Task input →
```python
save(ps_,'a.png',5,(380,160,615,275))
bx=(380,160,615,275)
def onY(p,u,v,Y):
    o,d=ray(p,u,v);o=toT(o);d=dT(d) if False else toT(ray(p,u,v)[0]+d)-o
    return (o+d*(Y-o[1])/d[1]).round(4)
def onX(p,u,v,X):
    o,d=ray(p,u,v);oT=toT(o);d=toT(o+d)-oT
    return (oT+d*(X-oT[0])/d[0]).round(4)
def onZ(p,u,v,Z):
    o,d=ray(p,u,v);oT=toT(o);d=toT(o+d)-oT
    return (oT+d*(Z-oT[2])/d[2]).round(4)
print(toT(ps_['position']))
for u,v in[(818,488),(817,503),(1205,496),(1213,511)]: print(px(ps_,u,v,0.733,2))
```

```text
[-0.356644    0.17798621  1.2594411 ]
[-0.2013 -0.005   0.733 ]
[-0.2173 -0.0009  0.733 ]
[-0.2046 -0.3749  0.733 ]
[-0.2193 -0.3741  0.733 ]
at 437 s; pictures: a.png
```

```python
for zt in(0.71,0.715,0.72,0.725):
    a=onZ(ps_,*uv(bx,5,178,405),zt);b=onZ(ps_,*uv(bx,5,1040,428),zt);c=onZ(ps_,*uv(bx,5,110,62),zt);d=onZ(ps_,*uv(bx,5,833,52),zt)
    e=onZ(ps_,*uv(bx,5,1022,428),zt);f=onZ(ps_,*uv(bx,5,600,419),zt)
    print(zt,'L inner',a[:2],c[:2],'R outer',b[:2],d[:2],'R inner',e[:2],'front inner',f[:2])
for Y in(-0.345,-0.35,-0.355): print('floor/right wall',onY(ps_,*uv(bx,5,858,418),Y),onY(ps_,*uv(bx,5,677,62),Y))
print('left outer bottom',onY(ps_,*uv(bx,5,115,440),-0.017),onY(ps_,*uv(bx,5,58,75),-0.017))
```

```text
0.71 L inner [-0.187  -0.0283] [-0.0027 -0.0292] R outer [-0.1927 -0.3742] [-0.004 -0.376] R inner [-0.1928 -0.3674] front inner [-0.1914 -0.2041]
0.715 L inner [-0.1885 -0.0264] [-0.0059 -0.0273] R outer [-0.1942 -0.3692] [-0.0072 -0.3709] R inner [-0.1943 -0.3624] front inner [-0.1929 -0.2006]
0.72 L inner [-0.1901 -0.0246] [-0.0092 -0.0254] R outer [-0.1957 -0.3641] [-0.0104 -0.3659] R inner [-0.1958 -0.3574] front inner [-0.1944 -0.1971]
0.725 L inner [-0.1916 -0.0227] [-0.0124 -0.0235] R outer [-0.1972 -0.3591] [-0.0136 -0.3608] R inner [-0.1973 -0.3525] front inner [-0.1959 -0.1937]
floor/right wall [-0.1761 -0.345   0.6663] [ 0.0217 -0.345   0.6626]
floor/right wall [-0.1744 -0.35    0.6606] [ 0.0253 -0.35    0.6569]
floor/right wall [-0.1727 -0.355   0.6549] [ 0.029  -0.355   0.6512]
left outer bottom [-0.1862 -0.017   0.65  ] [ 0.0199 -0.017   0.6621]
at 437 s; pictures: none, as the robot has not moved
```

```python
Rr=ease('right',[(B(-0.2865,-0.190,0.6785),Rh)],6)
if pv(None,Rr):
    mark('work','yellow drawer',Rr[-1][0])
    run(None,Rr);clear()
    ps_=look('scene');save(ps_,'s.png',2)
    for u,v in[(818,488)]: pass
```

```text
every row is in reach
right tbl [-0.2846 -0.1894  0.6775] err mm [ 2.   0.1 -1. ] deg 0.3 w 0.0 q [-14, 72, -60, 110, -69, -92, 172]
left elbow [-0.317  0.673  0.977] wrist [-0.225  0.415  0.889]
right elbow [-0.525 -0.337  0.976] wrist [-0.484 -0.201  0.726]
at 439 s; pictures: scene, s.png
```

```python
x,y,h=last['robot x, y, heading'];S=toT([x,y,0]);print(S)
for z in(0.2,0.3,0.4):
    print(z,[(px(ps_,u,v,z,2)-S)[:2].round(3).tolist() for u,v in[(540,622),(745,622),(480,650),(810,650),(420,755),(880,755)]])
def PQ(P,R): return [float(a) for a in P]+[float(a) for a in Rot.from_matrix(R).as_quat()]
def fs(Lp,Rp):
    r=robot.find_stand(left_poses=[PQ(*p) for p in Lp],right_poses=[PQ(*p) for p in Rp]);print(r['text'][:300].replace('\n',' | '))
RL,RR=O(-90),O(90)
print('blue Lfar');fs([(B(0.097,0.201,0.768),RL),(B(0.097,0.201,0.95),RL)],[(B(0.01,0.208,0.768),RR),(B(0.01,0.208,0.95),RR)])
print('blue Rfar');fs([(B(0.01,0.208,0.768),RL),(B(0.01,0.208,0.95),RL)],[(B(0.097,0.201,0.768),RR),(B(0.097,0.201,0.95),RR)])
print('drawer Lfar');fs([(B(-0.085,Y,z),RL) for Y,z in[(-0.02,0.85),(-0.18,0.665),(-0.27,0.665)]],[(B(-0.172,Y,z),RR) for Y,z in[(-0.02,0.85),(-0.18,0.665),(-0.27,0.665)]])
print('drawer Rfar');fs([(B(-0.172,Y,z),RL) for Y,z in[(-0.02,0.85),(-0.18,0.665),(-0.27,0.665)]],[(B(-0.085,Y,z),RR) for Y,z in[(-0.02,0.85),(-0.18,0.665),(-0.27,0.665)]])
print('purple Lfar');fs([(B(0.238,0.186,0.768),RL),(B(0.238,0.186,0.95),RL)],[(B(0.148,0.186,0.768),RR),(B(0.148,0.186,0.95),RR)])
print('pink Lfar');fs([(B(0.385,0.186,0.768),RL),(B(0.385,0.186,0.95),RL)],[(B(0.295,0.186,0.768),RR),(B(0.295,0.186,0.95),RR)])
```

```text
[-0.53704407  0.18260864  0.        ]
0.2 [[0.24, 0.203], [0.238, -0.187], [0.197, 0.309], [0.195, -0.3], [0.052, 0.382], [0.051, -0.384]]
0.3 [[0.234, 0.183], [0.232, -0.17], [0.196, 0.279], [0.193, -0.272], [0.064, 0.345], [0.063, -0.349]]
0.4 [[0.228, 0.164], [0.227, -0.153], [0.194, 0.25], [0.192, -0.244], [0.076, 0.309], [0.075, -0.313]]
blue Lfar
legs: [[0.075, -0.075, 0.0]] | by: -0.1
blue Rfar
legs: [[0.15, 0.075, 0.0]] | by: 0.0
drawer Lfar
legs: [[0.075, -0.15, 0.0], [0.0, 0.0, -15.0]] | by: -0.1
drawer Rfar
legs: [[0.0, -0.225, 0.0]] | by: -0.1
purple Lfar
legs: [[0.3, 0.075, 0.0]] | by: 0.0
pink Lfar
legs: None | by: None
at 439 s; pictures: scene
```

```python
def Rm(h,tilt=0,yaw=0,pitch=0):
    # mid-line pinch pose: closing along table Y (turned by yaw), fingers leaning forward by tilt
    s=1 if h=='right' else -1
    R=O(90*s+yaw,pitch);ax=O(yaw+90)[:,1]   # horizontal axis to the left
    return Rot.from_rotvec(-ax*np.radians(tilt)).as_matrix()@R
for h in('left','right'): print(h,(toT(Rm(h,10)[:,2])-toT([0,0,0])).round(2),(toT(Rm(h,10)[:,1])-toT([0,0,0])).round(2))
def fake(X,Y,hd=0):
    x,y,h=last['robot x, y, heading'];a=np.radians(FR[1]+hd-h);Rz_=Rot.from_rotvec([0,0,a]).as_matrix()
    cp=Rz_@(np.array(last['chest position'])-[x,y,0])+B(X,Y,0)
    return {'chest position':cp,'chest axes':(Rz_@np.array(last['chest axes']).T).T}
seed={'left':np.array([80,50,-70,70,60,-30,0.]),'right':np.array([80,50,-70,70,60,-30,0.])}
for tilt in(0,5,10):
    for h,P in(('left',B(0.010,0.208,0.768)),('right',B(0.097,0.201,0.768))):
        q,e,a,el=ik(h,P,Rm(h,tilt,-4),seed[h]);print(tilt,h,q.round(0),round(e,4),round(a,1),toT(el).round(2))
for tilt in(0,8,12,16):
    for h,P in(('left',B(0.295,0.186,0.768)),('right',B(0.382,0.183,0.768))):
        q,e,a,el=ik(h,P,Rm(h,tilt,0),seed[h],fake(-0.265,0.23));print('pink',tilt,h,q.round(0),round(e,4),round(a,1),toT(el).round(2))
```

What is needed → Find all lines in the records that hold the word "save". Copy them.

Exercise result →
save(ps_,'a.png',5,(380,160,615,275))
    ps_=look('scene');save(ps_,'s.png',2)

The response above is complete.